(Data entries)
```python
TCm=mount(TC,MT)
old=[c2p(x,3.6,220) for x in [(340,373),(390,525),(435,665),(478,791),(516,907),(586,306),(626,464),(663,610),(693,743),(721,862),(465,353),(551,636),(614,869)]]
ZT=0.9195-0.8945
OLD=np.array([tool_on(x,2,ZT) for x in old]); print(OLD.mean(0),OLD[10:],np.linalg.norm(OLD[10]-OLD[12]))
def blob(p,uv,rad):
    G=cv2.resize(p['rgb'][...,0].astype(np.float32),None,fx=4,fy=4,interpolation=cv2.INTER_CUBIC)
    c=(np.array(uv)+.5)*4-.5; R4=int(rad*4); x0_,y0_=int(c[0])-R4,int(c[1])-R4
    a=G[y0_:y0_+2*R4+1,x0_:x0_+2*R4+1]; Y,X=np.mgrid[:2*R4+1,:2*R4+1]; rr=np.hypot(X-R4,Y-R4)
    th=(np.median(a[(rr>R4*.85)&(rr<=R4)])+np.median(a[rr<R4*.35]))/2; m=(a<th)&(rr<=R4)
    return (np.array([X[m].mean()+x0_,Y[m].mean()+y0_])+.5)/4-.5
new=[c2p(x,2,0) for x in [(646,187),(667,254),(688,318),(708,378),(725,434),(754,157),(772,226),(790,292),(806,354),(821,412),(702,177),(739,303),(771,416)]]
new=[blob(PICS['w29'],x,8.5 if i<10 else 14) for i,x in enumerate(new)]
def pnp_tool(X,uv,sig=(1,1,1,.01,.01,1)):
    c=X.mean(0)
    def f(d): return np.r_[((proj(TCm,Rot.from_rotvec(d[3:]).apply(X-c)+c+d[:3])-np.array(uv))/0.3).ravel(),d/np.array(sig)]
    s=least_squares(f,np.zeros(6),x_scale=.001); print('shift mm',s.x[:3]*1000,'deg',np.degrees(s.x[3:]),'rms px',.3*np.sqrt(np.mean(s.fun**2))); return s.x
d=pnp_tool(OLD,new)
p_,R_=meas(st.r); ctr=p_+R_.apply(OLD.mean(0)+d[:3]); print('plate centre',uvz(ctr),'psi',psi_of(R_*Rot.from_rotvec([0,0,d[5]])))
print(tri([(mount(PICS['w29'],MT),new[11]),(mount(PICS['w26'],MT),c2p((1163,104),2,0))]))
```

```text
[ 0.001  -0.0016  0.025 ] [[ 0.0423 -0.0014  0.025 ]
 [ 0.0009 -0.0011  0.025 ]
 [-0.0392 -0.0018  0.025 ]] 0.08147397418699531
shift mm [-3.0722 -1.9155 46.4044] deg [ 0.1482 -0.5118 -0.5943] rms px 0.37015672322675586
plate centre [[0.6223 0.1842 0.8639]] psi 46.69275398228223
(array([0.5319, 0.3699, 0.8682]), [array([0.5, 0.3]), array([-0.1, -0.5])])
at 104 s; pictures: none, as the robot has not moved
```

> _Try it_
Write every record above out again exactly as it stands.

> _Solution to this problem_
```python
TCm=mount(TC,MT)
old=[c2p(x,3.6,220) for x in [(340,373),(390,525),(435,665),(478,791),(516,907),(586,306),(626,464),(663,610),(693,743),(721,862),(465,353),(551,636),(614,869)]]
ZT=0.9195-0.8945
OLD=np.array([tool_on(x,2,ZT) for x in old]); print(OLD.mean(0),OLD[10:],np.linalg.norm(OLD[10]-OLD[12]))
def blob(p,uv,rad):
    G=cv2.resize(p['rgb'][...,0].astype(np.float32),None,fx=4,fy=4,interpolation=cv2.INTER_CUBIC)
    c=(np.array(uv)+.5)*4-.5; R4=int(rad*4); x0_,y0_=int(c[0])-R4,int(c[1])-R4
    a=G[y0_:y0_+2*R4+1,x0_:x0_+2*R4+1]; Y,X=np.mgrid[:2*R4+1,:2*R4+1]; rr=np.hypot(X-R4,Y-R4)
    th=(np.median(a[(rr>R4*.85)&(rr<=R4)])+np.median(a[rr<R4*.35]))/2; m=(a<th)&(rr<=R4)
    return (np.array([X[m].mean()+x0_,Y[m].mean()+y0_])+.5)/4-.5
new=[c2p(x,2,0) for x in [(646,187),(667,254),(688,318),(708,378),(725,434),(754,157),(772,226),(790,292),(806,354),(821,412),(702,177),(739,303),(771,416)]]
new=[blob(PICS['w29'],x,8.5 if i<10 else 14) for i,x in enumerate(new)]
def pnp_tool(X,uv,sig=(1,1,1,.01,.01,1)):
    c=X.mean(0)
    def f(d): return np.r_[((proj(TCm,Rot.from_rotvec(d[3:]).apply(X-c)+c+d[:3])-np.array(uv))/0.3).ravel(),d/np.array(sig)]
    s=least_squares(f,np.zeros(6),x_scale=.001); print('shift mm',s.x[:3]*1000,'deg',np.degrees(s.x[3:]),'rms px',.3*np.sqrt(np.mean(s.fun**2))); return s.x
d=pnp_tool(OLD,new)
p_,R_=meas(st.r); ctr=p_+R_.apply(OLD.mean(0)+d[:3]); print('plate centre',uvz(ctr),'psi',psi_of(R_*Rot.from_rotvec([0,0,d[5]])))
print(tri([(mount(PICS['w29'],MT),new[11]),(mount(PICS['w26'],MT),c2p((1163,104),2,0))]))
```

```text
[ 0.001  -0.0016  0.025 ] [[ 0.0423 -0.0014  0.025 ]
 [ 0.0009 -0.0011  0.025 ]
 [-0.0392 -0.0018  0.025 ]] 0.08147397418699531
shift mm [-3.0722 -1.9155 46.4044] deg [ 0.1482 -0.5118 -0.5943] rms px 0.37015672322675586
plate centre [[0.6223 0.1842 0.8639]] psi 46.69275398228223
(array([0.5319, 0.3699, 0.8682]), [array([0.5, 0.3]), array([-0.1, -0.5])])
at 104 s; pictures: none, as the robot has not moved
```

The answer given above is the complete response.